Oficialmente, murieron dos personas en la explosión inicial, y en los doce días que duró el incendio otras 49, en su mayoría bomberos y trabajadores de la central que se enfrentaron al fuego sin protección alguna frente a la radiación. Pero el número de afectados (sólo en Ucrania 3,5 millones de personas que perciben algún tipo de prestación social como compensación) no ha dejado de crecer (un millar de nuevos inválidos cada mes) y nunca se sabrá la cifra exacta de víctimas mortales.
No se sabrá, en parte, por la naturaleza misma de las radiaciones ionizantes y su acción silente, a veces de una etiología difícil de precisar. Pero sobre todo por la naturaleza del poder soviético y de la alta corrupción del régimen que lo reemplazó. El secretismo en torno a los accidentes, habitual en toda la industria nuclear del mundo, halló en este caso el terreno abonado por la inexistencia de organizaciones ciudadanas susceptibles de denunciar ante la opinión pública el alcance de lo ocurrido, y también porque la burocracia estatal cerró filas en la ocultación de posibles pruebas que pusieran en entredicho su gestión y demostraran las responsabilidades criminales del accidente de Chernóbil, que tuvieron su punto final con los diez años de cárcel impuestos en julio de 1986 al director y al subdirector de la central. Pero las responsabilidades se multiplicaron en todos los niveles. Tras el accidente se tardaron 36 horas decisivas en ordenar la evacuación del entorno (unas 150.000 personas que habitaban en el radio de 30 kilómetros llamado de «exclusión») y varios días más para tomar medidas en una área mucho más amplia, que se adentra más de doscientos kilómetros en Bielorrusia, con las mejores tierras agrícolas y cuatro millones de personas. Luego, durante dos años, fueron sacrificadas otras 800.000, los «liquidadores», que ajenos al peligro trabajaron en condiciones suicidas intentando reducir la contaminación en las zonas más irradiadas. Se clasificaron como alto secreto los expedientes relativos a lo sucedido y, dentro de lo posible, se intentó tranquilizar a la población minimizando la magnitud de la tragedia, a la vez que en Moscú se amañaban en muchos casos los registros de las dosis de radiación recibidas por los afectados.
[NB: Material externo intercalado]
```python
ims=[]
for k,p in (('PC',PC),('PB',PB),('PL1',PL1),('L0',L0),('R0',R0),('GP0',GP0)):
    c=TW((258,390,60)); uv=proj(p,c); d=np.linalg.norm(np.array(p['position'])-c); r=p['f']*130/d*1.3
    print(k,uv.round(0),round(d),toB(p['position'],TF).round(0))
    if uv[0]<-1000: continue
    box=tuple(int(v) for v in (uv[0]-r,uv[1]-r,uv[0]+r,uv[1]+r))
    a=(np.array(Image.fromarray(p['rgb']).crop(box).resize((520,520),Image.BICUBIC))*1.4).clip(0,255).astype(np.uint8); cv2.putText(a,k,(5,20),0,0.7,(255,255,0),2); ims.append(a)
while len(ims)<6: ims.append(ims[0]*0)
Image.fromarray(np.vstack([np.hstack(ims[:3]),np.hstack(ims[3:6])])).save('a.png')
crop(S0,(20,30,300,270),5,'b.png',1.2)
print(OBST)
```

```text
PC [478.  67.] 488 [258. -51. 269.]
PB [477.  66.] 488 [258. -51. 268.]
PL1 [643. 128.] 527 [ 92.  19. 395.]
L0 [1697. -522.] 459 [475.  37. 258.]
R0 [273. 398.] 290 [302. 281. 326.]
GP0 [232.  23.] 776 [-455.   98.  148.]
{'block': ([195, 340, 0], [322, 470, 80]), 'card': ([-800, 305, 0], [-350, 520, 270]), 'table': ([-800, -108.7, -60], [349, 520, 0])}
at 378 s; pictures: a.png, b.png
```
Los informes más amplios sobre el impacto del accidente en los diez años transcurridos proceden del programa IPHECA, de la Organización Mundial de la Salud , y del Informe de la Agencia para la Energía Nuclear, adscrita a la OCDE, que realizan el seguimiento médico de las víctimas en Ucrania, Bielorrusia y parte de Rusia. El interés obvio de dichos organismos por no sembrar la alarma se contradice con los resultados de estudios científicos (como uno del Centro de Prevención del Cáncer de Harvard, en Boston, publicado en julio de 1996 en Nature, que señala una triplicación de la leucemia infantil en Grecia, especialmente durante el primer año de vida de niños en fase de gestación durante el accidente, y otro alemán, referenciado por Der Spiegel en marzo de 1996, que relaciona con Chernóbil el incremento de casos de mongolismo registrados en Berlín) que vienen a recordar que la radiación no conoce fronteras y acabó diseminándose por todo el hemisferio norte. El hecho fue constatado en numerosos lugares, y los datos obtenidos, así como las medidas de prevención convenientes, escamoteados a la población. En España, por ejemplo, el Instituto de Técnicas Energéticas de la Universidad Politécnica de Barcelona y el Instituto de Física Corpuscular y Fundamental de la Facultad de Física de Valencia registraron un aerosol procedente de Chernóbil, con una tonelada de isótopos radiactivos, que se paseó varios días sobre la costa mediterránea y descargó con las lluvias de comienzos de mayo sobre Cataluña y Valencia. Sin embargo, a diferencia de los casos griego y alemán referidos, la ausencia de estudios epidemiológicos impide hablar de afectados, a pesar de un ligero pero significativo aumento de los niveles de actividad radiológica detectados entonces en la leche y algunas verduras, especialmente en Girona, y de sus inevitables repercusiones en la cadena trófica.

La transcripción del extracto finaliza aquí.